Why You Shouldn’t Scold or Yell at Your Child: Age-Appropriate Parenting That Actually Works
Let’s talk today about how understanding your child’s brain changes everything or, actually, about why we don’t yell at Mike and how we try to parent without fear.
Parenting expectations vs. reality (and why we get it wrong)
One of the biggest problems in parenting doesn’t start with children.
It starts with us – the adults.
We are grown-ups with grown-up problems: deadlines, bills, stress, lack of sleep, very little patience and very high expectations. And somehow, without realizing it, we expect our children to keep up.
But here’s the truth no one really prepares you for:
👉 A child is not a small adult.
Not at 2. Not at 5. Not even at 10.
And expecting adult behavior from a developing brain is a guaranteed recipe for frustration – for everyone involved.
Why children don’t behave “properly” (and never will)
Understanding child brain development
A toddler or young child:
- doesn’t have emotional regulation,
- doesn’t understand social rules,
- doesn’t grasp responsibility,
- doesn’t feel shame the way adults do.
And this is not bad parenting.
It’s normal brain development.
Their brains are still forming. Concepts like “good behavior,” “what will people think,” or “this is inappropriate” simply don’t exist yet.

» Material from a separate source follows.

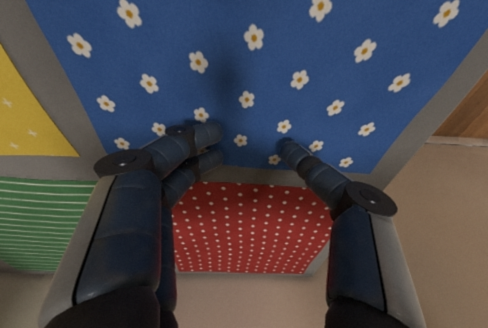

So when a child screams, cries, throws things, refuses to listen or embarrasses you in public – they’re not being disrespectful.
They’re being human.
Why scolding and punishment don’t work
What children actually understand when you yell
Here’s the uncomfortable truth:
When you scold a child, they don’t understand why you’re upset.
They only understand that you’re upset.
They don’t process lessons.
They process emotions.
Yelling, punishment or harsh reactions don’t teach:
- discipline,
- respect,
- self-control.
They teach:
- fear,
- confusion,
- emotional shutdown.
A child doesn’t think:
❌ “I shouldn’t do this again.”
They think:
❌ “Something is wrong with me.”
Gentle parenting isn’t permissive parenting
Let’s clear something up.
Not scolding doesn’t mean:
- no boundaries,
- no rules,
- no structure.
It means age-appropriate expectations.
You can be:
- firm,
- consistent,
- present.
Without being:
- aggressive,
- humiliating,
- emotionally overwhelming.
Children need guidance, not emotional pressure they’re not equipped to handle.
See the world through your child’s eyes
This changes everything
One of the best pieces of advice we ever heard was simple:
👉 Stop expecting your child to understand your world.
Start trying to understand theirs.
When you look at situations through a child’s eyes:
- frustration makes sense,
- meltdowns make sense,
- emotional chaos makes sense.
And suddenly, patience becomes easier.
Not because the situation changes, but because your perspective does.
Our reality: losing patience (and finding it again)
Let’s be honest.
We lose patience too.
We get tired.
We get overwhelmed.
We react wrong sometimes.
We’re not perfect parents and we don’t want to be.
But we remind ourselves of one promise we made early on:
👉 Mike’s happiness matters more than our momentary frustration.
So when we mess up, we reset.
No guilt.
No blaming.
No endless apologies.
We calm down.
We reconnect.
We start again.
The power of example in child education
Children copy what they live, not what they’re told
This part is crucial.
Children don’t learn from lectures.
They learn from watching.
If you:
- yell → they’ll yell.
- get aggressive → they’ll get aggressive.
- panic → they’ll panic.
If you:
- speak calmly,
- show empathy,
- regulate your emotions,
they will too – over time.
Your behavior is the lesson.
The couple relationship matters more than you think
Children don’t just absorb how you treat them.
They absorb how you treat each other.
If parents are:
- tense,
- constantly arguing,
- emotionally unavailable,
children feel it even if nothing is said.
A calm, respectful relationship creates a safe emotional environment.
And safety is the foundation of good behavior.
Less screens. More connection.
We truly believe this. No screen can replace:
- eye contact,
- conversation,
- play,
- laughter.
Children need interaction, not distraction.
Talk to them.
Play with them.
Be present.
Even when you’re tired.
Especially when you’re tired.
Final thought: raise a happy child, not a “well-behaved” one
You don’t raise character through punishment.
You raise it through connection.
A child raised with:
- love,
- patience,
- understanding,
- emotional safety,
will naturally grow into:
- a calm adult,
- an empathetic human,
- a confident person.
At 2 years and 10 months, Mike is calm, curious, kind and emotionally expressive – not because we control him, but because we respect his development.
And yes, it works.
Privacy & Image Disclaimer
To protect our family’s privacy, all images on this blog are real-life moments, visually transformed into cartoon-style illustrations using AI. The stories are real. The emotions are real. The people are real. The art style is simply our way of keeping intimacy safe.